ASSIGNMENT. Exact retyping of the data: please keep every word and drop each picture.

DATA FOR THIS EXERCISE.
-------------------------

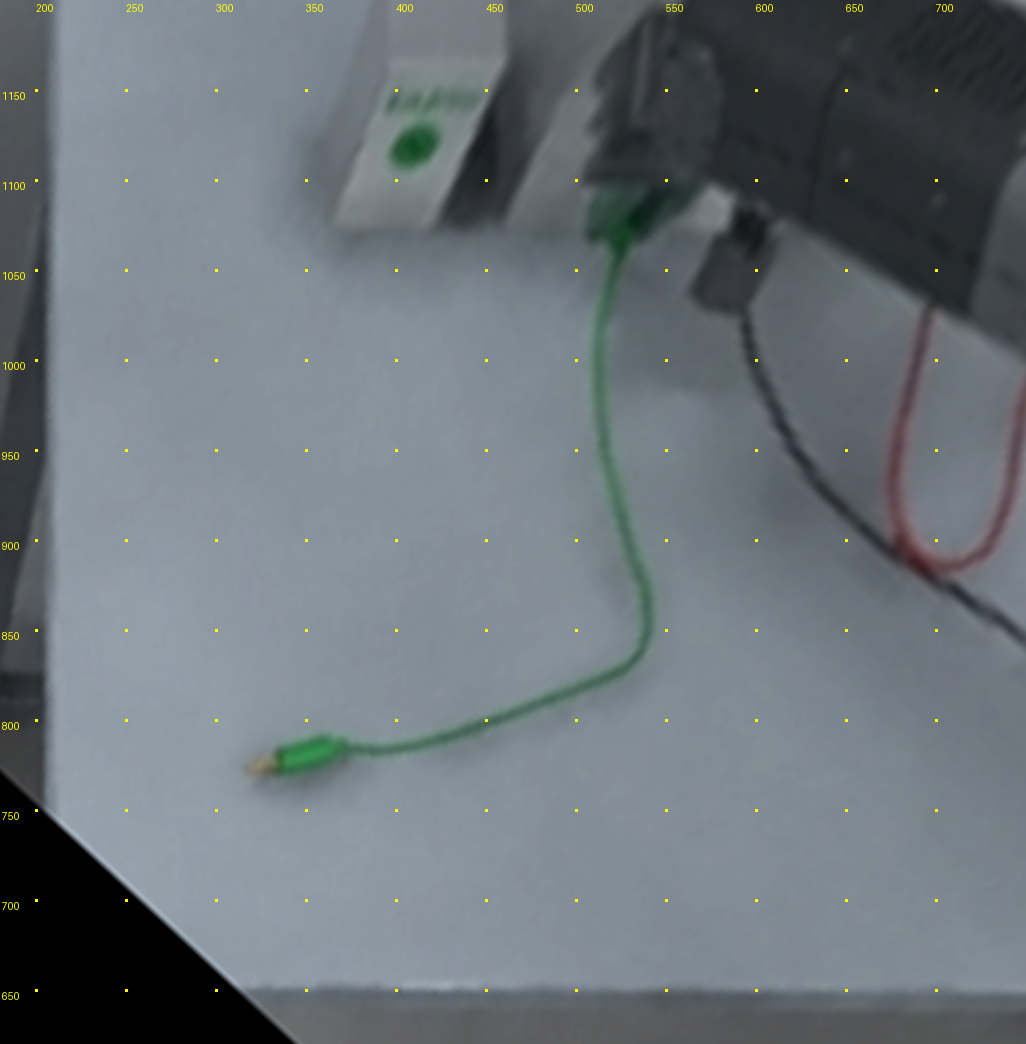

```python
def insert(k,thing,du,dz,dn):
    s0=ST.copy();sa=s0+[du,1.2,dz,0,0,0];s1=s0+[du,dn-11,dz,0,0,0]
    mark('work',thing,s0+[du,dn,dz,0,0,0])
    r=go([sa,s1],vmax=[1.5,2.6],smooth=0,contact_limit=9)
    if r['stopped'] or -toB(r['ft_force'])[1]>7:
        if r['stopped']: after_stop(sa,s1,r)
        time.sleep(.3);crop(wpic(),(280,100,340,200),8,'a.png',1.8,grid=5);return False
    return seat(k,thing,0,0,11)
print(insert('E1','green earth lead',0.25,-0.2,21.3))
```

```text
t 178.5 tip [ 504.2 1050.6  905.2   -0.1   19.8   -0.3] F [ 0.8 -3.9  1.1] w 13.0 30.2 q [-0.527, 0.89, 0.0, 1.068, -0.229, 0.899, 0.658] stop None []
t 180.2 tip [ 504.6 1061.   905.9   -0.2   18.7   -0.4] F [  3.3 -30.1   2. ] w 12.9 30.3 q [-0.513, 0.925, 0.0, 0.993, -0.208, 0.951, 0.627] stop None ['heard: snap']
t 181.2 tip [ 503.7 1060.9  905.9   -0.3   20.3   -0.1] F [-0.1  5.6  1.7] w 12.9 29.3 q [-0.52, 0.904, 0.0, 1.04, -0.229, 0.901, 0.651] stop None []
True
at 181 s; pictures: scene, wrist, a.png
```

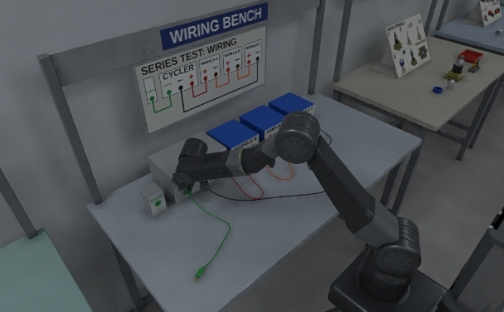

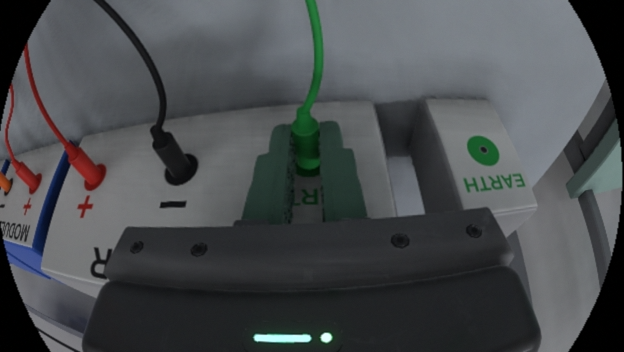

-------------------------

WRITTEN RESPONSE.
```python
def insert(k,thing,du,dz,dn):
    s0=ST.copy();sa=s0+[du,1.2,dz,0,0,0];s1=s0+[du,dn-11,dz,0,0,0]
    mark('work',thing,s0+[du,dn,dz,0,0,0])
    r=go([sa,s1],vmax=[1.5,2.6],smooth=0,contact_limit=9)
    if r['stopped'] or -toB(r['ft_force'])[1]>7:
        if r['stopped']: after_stop(sa,s1,r)
        time.sleep(.3);crop(wpic(),(280,100,340,200),8,'a.png',1.8,grid=5);return False
    return seat(k,thing,0,0,11)
print(insert('E1','green earth lead',0.25,-0.2,21.3))
```

```text
t 178.5 tip [ 504.2 1050.6  905.2   -0.1   19.8   -0.3] F [ 0.8 -3.9  1.1] w 13.0 30.2 q [-0.527, 0.89, 0.0, 1.068, -0.229, 0.899, 0.658] stop None []
t 180.2 tip [ 504.6 1061.   905.9   -0.2   18.7   -0.4] F [  3.3 -30.1   2. ] w 12.9 30.3 q [-0.513, 0.925, 0.0, 0.993, -0.208, 0.951, 0.627] stop None ['heard: snap']
t 181.2 tip [ 503.7 1060.9  905.9   -0.3   20.3   -0.1] F [-0.1  5.6  1.7] w 12.9 29.3 q [-0.52, 0.904, 0.0, 1.04, -0.229, 0.901, 0.651] stop None []
True
at 181 s; pictures: scene, wrist, a.png
```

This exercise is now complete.